Der sizilianische
Reitlehrer Giuseppe Cimarosa distanziert sich öffentlich von seinem Onkel. Das
ist nicht unproblematisch, denn der heißt Matteo Denaro und ist ein Superboss
der Cosa Nostra.
Giuseppe Cimarosa hätte auch schweigen können. Er hätte sein
Leben wie bisher im Schatten der großen Öffentlichkeit leben können, ohne
Medien und Politik. Mit seinen Pferden, in seiner Reitschule im sizilianischen
Castelvetrano. Er inszeniert dort Theatervorführungen mit den Tieren. Sie sind
seine Leidenschaft.
Auf der Webseite
der Reitschule beschreibt er sie
mit solch poetischer Verve, dass man den Eindruck gewinnt, dass ihm die Welt
der Pferde lieber ist als die Welt der Menschen. Inklusive der Welt seiner
Familie, oder jener ganz besonders. Der 32-jährige Giuseppe Cimarosa, dichter
Bart und sanfte Stimme, ist ein Neffe von Matteo Messina Denaro, dem Boss der
Bosse der Cosa Nostra, des
meistgesuchten Mafioso Italiens. Und er mochte nicht länger schweigen.
Vor
einigen Tagen nahm Cimarosa in Palermo an einer Parteiveranstaltung des linken
Partito Democratico teil, unerkannt und unbemerkt. Jeder, der wollte, konnte
sich da ans Publikum wenden, die Veranstaltung war als offenes Forum angelegt.

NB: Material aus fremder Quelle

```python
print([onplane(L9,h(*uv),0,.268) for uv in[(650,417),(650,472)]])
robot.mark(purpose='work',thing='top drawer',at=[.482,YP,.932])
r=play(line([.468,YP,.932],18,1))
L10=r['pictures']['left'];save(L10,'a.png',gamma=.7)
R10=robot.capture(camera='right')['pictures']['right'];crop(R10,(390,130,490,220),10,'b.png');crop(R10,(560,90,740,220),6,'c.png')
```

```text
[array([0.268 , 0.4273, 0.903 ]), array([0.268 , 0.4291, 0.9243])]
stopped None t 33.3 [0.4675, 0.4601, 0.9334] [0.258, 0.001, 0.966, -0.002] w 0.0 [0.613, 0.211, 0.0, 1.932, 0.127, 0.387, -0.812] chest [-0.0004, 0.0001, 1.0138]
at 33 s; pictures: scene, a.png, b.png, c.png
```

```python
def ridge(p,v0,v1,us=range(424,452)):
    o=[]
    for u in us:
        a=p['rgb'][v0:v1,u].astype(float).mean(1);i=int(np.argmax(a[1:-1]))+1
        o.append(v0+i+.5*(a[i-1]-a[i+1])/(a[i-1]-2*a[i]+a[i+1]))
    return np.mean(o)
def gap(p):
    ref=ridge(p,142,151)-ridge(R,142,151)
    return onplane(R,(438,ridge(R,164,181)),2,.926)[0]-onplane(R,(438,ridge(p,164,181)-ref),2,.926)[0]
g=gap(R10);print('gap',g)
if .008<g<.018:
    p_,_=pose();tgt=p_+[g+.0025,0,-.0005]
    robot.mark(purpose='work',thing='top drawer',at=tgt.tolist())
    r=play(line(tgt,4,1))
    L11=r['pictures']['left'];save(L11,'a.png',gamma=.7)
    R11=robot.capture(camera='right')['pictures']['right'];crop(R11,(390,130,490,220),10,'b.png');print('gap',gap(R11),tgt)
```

Tausend kamen. Cimarosa betrat die Bühne, wirkte nervös und unsicher in seinem
eng geschnittenen Anzug, brachte das Stimmengewirr aber schnell zum Verstummen:
"Ich bin der Verwandte eines Mafioso", sagte er, "und ich habe
mich entschieden, mich gegen die Mafia
aufzulehnen. Meine Mutter ist eine Cousine ersten Grades von Matteo Messina
Denaro, mein Vater ist im Rahmen der Operation 'Eden' verhaftet worden. Ich
komme aus Castelvetrano und leide." Drei Sätze, die sein Leben aus der
Anonymität reißen sollten.
Es folgte ein berührendes Zeugnis. Er habe kein Schutzprogramm
beantragt für sich, sagte er: "Wir dürfen die Angst nicht mehr als Alibi
gebrauchen." Zum Schluss stand das Publikum und klatschte ihm zu. Seine
kurze Rede wurde von allen nationalen Medien aufgenommen. Und Cimarosa setzte
seine persönliche Öffentlichkeitsarbeit fort, als fühlte er sich endlich frei.
In
einer Talkshow auf dem Fernsehsender La7 erzählte er aus seiner Kindheit in
Castelvetrano, einer Provinzstadt mit 35 000 Einwohnern,
wo sie immer mit einem Mix aus Anerkennung und Furcht von seinem Onkel
sprachen: "Seit ich denken kann, hörte ich, Messina Denaro sei ein
Krimineller höchsten Grades. Doch schlecht redete man nicht von ihm." Die
Gesellschaft habe dem Boss eine Aura angedichtet, als wäre sie von ihm
fasziniert, als verehrte sie ihn. "Ich aber", sagte Cimarosa,
"fühlte mich immer schuldig, wenn im Fernsehen über ein Verbrechen Messina
Denaros berichtet wurde, weil ich mit ihm verwandt bin." In der Familie
habe das zu Streit geführt. "Man versuchte mich zu beruhigen. Meine
Großmutter sagte einmal: 'Hör auf damit, sonst bringen sie dich um'."